Model predictive control (MPC) has shown great potential in improving the building operation performance and saving energy. However, its actual implementation is restricted by the high configuration cost. Control-oriented model is the cornerstone of MPC and the most challenging part. Due to the paucity of a systematic understanding, it is also hard to estimate the efforts required to obtain the model. Therefore, this study aims at improving the scalability of MPC by addressing modeling-related issues and establishing an automated framework.
While many past studies demonstrated the usefulness of MPC through simulation and experiments, more attention is required for quantifiable relationships between data requirement, model performance, and control performance. The data used to obtain the model and implement control is essential for the ultimate performance. However, data availability and quality vary among different buildings. Therefore, an important question for scalability is what data is necessary and/or desired. On the other hand, it is unclear how the predictive capability of control-oriented models affects the control performance. The answer to this question involves a model performance evaluation approach, which tests not just the predictive accuracy, and series of experiments to quantify the relationships.
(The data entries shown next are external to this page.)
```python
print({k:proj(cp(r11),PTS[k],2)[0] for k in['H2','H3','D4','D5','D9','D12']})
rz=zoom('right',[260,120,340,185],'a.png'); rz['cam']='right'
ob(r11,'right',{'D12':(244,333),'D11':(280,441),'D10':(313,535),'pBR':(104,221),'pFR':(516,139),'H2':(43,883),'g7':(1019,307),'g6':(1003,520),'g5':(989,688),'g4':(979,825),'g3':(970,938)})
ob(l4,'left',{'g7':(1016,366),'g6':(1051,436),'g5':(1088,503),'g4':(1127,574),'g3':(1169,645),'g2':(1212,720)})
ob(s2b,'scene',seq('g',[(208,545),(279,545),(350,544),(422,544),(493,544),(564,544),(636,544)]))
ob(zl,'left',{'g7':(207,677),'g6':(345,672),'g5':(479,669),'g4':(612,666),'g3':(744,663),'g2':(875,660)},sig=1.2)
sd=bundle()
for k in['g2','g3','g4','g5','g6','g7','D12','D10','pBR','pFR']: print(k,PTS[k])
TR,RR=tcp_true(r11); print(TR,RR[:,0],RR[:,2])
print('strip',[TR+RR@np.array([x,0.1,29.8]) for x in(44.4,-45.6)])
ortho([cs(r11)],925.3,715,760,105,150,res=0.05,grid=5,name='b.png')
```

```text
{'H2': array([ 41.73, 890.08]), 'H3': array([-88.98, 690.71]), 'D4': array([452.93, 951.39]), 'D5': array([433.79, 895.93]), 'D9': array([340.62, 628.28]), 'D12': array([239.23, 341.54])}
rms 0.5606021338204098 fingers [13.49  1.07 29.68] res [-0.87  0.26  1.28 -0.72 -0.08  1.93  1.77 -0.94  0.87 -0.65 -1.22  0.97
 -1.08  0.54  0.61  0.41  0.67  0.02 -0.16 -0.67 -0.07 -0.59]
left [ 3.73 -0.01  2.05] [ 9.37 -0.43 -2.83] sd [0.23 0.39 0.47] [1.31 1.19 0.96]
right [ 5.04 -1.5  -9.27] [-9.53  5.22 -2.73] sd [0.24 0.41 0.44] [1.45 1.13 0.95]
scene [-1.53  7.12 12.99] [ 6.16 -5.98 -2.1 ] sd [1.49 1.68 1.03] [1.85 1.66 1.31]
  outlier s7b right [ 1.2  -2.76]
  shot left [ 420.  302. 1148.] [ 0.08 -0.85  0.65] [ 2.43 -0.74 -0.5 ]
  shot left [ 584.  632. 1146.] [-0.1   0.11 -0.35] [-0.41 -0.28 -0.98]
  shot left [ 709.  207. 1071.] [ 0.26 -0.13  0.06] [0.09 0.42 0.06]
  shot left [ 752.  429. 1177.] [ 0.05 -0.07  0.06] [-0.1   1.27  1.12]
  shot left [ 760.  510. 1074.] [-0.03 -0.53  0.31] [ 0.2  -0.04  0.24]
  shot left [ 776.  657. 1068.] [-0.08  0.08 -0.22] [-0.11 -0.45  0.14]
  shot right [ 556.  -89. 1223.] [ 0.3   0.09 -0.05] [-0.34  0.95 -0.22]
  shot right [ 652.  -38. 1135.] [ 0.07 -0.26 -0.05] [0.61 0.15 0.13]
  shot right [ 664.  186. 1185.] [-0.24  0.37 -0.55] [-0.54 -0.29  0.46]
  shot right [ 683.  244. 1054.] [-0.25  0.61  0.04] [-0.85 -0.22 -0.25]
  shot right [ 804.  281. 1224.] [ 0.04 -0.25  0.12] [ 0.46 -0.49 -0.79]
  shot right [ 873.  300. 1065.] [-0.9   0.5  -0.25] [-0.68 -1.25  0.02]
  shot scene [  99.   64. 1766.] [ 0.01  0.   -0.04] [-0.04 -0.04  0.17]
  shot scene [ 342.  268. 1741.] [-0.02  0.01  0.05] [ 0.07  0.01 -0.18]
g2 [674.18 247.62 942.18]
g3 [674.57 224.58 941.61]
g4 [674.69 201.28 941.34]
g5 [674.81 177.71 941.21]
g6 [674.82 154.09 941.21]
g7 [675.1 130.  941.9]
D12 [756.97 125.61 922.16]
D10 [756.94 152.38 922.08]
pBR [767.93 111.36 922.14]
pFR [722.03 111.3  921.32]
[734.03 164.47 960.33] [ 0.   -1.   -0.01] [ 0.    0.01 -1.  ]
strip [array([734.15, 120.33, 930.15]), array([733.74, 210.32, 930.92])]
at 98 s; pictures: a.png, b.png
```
Virtual testbeds with single and multi-zone emulators are implemented to address the questions. Different data availability conditions are designed to obtain alternative control-oriented models. All alternatives are comprehensively evaluated in terms of prediction and control performance. Thereby, quantitative relationships between data requirement, model performance, and control performance are established. The virtual experiments are partially duplicated in an actual testbed for verification. Subsequently, a MPC framework is proposed to automatically configure and evaluate the models based on data availabilities and control purposes. The framework is showcased in actual buildings.